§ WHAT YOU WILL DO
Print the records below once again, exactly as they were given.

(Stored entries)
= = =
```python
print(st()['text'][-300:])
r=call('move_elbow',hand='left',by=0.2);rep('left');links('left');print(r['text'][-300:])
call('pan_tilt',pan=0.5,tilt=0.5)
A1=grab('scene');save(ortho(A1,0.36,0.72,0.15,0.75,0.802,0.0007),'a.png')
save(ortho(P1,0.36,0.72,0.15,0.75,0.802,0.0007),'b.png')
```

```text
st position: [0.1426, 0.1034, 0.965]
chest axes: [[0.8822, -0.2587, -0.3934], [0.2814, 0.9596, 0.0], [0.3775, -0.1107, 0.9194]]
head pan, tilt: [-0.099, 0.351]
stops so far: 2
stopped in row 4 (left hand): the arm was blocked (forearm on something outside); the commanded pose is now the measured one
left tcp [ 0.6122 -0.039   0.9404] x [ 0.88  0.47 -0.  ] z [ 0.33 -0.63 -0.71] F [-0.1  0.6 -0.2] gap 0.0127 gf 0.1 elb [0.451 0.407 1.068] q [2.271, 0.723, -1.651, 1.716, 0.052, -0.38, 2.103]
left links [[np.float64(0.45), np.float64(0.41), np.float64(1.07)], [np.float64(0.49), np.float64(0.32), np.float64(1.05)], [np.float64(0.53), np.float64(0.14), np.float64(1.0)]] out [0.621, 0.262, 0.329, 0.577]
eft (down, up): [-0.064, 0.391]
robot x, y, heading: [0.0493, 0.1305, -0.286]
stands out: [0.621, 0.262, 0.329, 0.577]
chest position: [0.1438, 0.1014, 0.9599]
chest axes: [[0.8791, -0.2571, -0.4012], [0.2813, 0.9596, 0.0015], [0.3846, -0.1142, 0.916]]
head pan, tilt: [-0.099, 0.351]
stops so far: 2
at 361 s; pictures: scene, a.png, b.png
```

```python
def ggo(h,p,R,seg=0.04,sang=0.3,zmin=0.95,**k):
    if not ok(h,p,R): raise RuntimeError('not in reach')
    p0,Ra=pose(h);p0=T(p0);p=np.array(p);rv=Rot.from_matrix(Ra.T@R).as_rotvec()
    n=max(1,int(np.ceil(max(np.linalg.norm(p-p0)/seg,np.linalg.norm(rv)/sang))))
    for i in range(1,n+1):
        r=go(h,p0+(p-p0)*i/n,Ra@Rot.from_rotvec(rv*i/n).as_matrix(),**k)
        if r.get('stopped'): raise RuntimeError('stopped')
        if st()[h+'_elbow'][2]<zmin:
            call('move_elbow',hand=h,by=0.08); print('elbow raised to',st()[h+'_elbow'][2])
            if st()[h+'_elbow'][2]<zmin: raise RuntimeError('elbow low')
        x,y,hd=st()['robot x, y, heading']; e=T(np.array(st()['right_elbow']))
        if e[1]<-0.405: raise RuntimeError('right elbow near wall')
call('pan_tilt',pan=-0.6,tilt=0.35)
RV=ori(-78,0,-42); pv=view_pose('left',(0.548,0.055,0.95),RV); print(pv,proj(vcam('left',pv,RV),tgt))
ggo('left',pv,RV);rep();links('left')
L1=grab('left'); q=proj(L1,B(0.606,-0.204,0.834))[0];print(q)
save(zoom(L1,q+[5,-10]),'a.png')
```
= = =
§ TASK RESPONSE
```python
print(st()['text'][-300:])
r=call('move_elbow',hand='left',by=0.2);rep('left');links('left');print(r['text'][-300:])
call('pan_tilt',pan=0.5,tilt=0.5)
A1=grab('scene');save(ortho(A1,0.36,0.72,0.15,0.75,0.802,0.0007),'a.png')
save(ortho(P1,0.36,0.72,0.15,0.75,0.802,0.0007),'b.png')
```

```text
st position: [0.1426, 0.1034, 0.965]
chest axes: [[0.8822, -0.2587, -0.3934], [0.2814, 0.9596, 0.0], [0.3775, -0.1107, 0.9194]]
head pan, tilt: [-0.099, 0.351]
stops so far: 2
stopped in row 4 (left hand): the arm was blocked (forearm on something outside); the commanded pose is now the measured one
left tcp [ 0.6122 -0.039   0.9404] x [ 0.88  0.47 -0.  ] z [ 0.33 -0.63 -0.71] F [-0.1  0.6 -0.2] gap 0.0127 gf 0.1 elb [0.451 0.407 1.068] q [2.271, 0.723, -1.651, 1.716, 0.052, -0.38, 2.103]
left links [[np.float64(0.45), np.float64(0.41), np.float64(1.07)], [np.float64(0.49), np.float64(0.32), np.float64(1.05)], [np.float64(0.53), np.float64(0.14), np.float64(1.0)]] out [0.621, 0.262, 0.329, 0.577]
eft (down, up): [-0.064, 0.391]
robot x, y, heading: [0.0493, 0.1305, -0.286]
stands out: [0.621, 0.262, 0.329, 0.577]
chest position: [0.1438, 0.1014, 0.9599]
chest axes: [[0.8791, -0.2571, -0.4012], [0.2813, 0.9596, 0.0015], [0.3846, -0.1142, 0.916]]
head pan, tilt: [-0.099, 0.351]
stops so far: 2
at 361 s; pictures: scene, a.png, b.png
```

```python
def ggo(h,p,R,seg=0.04,sang=0.3,zmin=0.95,**k):
    if not ok(h,p,R): raise RuntimeError('not in reach')
    p0,Ra=pose(h);p0=T(p0);p=np.array(p);rv=Rot.from_matrix(Ra.T@R).as_rotvec()
    n=max(1,int(np.ceil(max(np.linalg.norm(p-p0)/seg,np.linalg.norm(rv)/sang))))
    for i in range(1,n+1):
        r=go(h,p0+(p-p0)*i/n,Ra@Rot.from_rotvec(rv*i/n).as_matrix(),**k)
        if r.get('stopped'): raise RuntimeError('stopped')
        if st()[h+'_elbow'][2]<zmin:
            call('move_elbow',hand=h,by=0.08); print('elbow raised to',st()[h+'_elbow'][2])
            if st()[h+'_elbow'][2]<zmin: raise RuntimeError('elbow low')
        x,y,hd=st()['robot x, y, heading']; e=T(np.array(st()['right_elbow']))
        if e[1]<-0.405: raise RuntimeError('right elbow near wall')
call('pan_tilt',pan=-0.6,tilt=0.35)
RV=ori(-78,0,-42); pv=view_pose('left',(0.548,0.055,0.95),RV); print(pv,proj(vcam('left',pv,RV),tgt))
ggo('left',pv,RV);rep();links('left')
L1=grab('left'); q=proj(L1,B(0.606,-0.204,0.834))[0];print(q)
save(zoom(L1,q+[5,-10]),'a.png')
```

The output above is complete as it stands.